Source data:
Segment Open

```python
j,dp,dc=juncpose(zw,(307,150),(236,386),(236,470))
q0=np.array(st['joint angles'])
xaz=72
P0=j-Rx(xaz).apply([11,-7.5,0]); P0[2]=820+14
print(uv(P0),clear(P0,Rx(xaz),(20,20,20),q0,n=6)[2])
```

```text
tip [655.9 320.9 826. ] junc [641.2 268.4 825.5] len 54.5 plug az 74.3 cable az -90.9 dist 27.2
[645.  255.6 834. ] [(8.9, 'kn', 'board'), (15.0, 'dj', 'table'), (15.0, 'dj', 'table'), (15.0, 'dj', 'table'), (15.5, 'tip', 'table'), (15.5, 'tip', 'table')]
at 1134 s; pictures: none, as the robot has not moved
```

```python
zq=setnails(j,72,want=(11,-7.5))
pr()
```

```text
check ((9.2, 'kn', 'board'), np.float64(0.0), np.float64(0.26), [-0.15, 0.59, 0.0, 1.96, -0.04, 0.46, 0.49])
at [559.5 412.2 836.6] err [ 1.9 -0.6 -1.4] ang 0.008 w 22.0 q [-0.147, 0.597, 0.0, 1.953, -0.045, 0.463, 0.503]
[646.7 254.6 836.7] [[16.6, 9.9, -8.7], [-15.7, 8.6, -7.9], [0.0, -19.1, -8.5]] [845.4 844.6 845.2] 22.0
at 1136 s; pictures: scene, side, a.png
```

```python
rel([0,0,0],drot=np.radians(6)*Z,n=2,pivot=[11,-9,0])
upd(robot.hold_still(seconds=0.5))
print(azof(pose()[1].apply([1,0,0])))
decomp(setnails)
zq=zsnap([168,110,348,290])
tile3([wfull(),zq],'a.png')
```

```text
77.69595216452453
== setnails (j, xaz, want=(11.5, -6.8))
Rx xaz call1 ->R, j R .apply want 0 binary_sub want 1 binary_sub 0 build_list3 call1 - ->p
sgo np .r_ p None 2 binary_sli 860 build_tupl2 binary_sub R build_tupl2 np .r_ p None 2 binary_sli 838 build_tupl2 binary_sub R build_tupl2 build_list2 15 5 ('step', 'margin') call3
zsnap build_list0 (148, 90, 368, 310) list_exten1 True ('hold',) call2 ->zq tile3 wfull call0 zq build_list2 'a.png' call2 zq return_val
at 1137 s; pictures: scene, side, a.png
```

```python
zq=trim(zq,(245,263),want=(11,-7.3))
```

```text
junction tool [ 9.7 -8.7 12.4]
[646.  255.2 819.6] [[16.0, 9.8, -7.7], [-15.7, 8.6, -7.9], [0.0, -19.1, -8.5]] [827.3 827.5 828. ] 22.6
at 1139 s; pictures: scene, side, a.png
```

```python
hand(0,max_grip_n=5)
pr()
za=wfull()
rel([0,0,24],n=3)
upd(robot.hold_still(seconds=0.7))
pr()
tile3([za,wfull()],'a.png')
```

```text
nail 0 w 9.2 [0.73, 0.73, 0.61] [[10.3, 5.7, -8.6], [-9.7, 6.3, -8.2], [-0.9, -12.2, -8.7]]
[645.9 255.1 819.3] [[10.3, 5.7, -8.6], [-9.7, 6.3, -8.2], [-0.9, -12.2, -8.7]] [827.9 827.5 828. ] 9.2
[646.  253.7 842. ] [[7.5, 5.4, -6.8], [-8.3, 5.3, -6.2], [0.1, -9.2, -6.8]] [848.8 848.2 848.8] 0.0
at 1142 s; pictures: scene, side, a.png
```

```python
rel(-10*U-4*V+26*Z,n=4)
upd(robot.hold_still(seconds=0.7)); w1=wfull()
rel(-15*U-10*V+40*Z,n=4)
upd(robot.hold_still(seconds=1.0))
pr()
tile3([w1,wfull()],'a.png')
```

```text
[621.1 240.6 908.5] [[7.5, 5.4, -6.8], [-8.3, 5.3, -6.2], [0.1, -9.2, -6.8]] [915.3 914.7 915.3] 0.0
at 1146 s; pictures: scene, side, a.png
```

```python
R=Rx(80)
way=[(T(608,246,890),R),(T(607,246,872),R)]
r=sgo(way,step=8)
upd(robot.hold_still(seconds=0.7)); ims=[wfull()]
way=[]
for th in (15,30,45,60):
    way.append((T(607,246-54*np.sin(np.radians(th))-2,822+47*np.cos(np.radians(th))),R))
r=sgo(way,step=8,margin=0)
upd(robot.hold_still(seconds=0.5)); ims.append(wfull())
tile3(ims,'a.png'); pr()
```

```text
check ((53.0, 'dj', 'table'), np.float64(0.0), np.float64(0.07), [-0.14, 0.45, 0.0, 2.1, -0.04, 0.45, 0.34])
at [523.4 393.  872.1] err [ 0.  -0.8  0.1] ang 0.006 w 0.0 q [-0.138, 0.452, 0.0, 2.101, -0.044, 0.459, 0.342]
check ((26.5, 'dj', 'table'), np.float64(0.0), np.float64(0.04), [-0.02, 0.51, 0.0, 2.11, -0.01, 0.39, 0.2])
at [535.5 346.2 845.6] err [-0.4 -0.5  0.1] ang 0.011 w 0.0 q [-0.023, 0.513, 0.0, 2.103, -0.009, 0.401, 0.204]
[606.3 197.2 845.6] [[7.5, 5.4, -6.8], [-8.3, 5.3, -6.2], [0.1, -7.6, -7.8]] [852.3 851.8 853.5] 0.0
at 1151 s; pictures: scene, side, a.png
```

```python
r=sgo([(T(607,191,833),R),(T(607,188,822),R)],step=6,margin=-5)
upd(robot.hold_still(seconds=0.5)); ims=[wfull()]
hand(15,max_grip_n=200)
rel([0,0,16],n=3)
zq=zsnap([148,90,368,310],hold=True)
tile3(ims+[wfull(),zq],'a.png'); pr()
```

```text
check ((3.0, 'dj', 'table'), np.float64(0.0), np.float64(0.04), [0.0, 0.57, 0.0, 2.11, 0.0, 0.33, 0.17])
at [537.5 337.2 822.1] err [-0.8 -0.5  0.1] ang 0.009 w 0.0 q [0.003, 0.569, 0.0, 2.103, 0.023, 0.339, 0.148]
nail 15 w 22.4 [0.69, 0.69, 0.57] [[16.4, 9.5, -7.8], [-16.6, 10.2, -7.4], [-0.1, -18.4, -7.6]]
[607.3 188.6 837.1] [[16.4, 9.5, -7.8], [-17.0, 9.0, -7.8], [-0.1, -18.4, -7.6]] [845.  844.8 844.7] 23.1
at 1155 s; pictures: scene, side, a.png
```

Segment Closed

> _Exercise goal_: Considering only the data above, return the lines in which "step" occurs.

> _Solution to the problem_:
sgo np .r_ p None 2 binary_sli 860 build_tupl2 binary_sub R build_tupl2 np .r_ p None 2 binary_sli 838 build_tupl2 binary_sub R build_tupl2 build_list2 15 5 ('step', 'margin') call3
r=sgo(way,step=8)
r=sgo(way,step=8,margin=0)
r=sgo([(T(607,191,833),R),(T(607,188,822),R)],step=6,margin=-5)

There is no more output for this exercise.